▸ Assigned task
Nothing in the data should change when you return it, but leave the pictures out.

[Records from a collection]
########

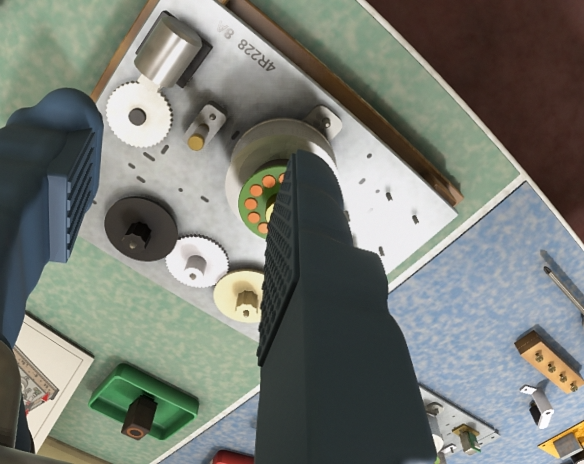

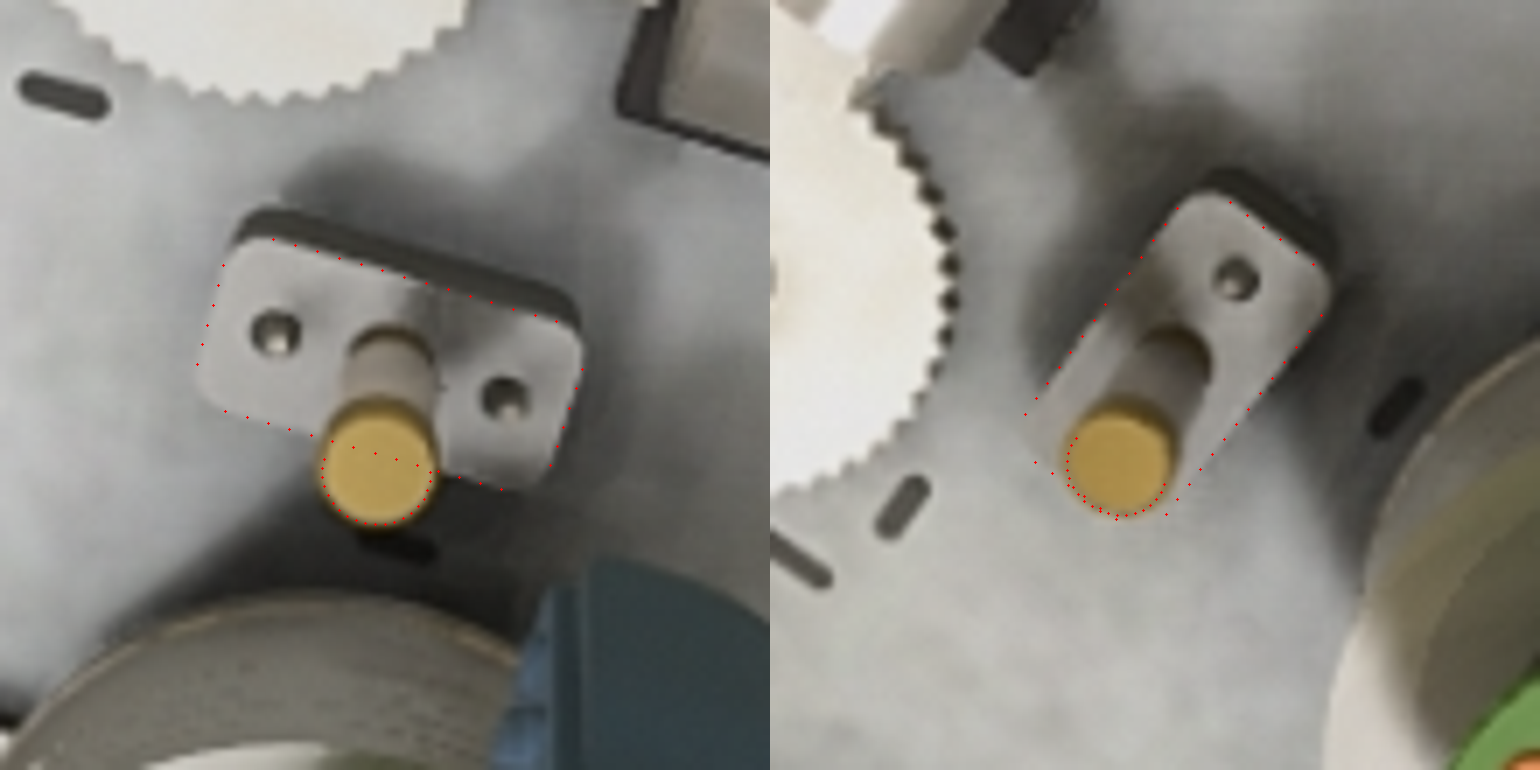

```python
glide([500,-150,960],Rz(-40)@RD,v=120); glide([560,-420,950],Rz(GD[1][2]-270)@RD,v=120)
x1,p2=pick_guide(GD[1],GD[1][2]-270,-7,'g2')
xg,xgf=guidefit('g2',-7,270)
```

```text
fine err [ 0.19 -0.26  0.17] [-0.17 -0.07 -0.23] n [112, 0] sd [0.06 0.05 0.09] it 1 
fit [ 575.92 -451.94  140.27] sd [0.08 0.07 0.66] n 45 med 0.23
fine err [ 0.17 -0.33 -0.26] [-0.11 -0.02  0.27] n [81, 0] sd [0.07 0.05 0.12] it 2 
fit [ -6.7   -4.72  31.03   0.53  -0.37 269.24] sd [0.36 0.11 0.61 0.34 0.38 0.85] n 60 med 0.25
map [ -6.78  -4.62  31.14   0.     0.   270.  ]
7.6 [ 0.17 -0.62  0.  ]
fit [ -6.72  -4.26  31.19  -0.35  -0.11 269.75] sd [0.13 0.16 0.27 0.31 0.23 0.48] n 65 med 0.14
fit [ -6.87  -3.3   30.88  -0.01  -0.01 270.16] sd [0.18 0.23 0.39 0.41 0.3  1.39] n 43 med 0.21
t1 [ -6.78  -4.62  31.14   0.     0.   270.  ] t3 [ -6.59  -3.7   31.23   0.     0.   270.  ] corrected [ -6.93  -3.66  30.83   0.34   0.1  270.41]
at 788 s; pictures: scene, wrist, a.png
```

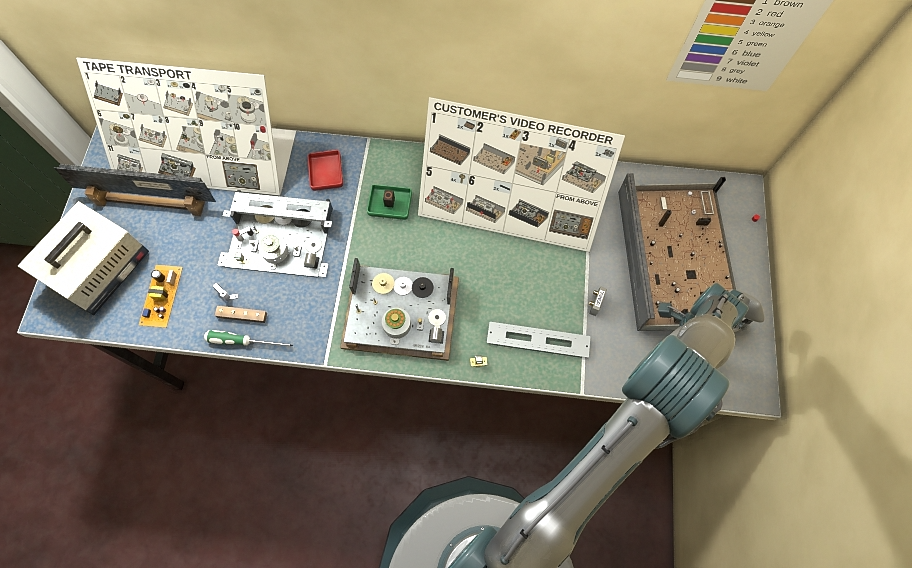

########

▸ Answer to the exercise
```python
glide([500,-150,960],Rz(-40)@RD,v=120); glide([560,-420,950],Rz(GD[1][2]-270)@RD,v=120)
x1,p2=pick_guide(GD[1],GD[1][2]-270,-7,'g2')
xg,xgf=guidefit('g2',-7,270)
```

```text
fine err [ 0.19 -0.26  0.17] [-0.17 -0.07 -0.23] n [112, 0] sd [0.06 0.05 0.09] it 1 
fit [ 575.92 -451.94  140.27] sd [0.08 0.07 0.66] n 45 med 0.23
fine err [ 0.17 -0.33 -0.26] [-0.11 -0.02  0.27] n [81, 0] sd [0.07 0.05 0.12] it 2 
fit [ -6.7   -4.72  31.03   0.53  -0.37 269.24] sd [0.36 0.11 0.61 0.34 0.38 0.85] n 60 med 0.25
map [ -6.78  -4.62  31.14   0.     0.   270.  ]
7.6 [ 0.17 -0.62  0.  ]
fit [ -6.72  -4.26  31.19  -0.35  -0.11 269.75] sd [0.13 0.16 0.27 0.31 0.23 0.48] n 65 med 0.14
fit [ -6.87  -3.3   30.88  -0.01  -0.01 270.16] sd [0.18 0.23 0.39 0.41 0.3  1.39] n 43 med 0.21
t1 [ -6.78  -4.62  31.14   0.     0.   270.  ] t3 [ -6.59  -3.7   31.23   0.     0.   270.  ] corrected [ -6.93  -3.66  30.83   0.34   0.1  270.41]
at 788 s; pictures: scene, wrist, a.png
```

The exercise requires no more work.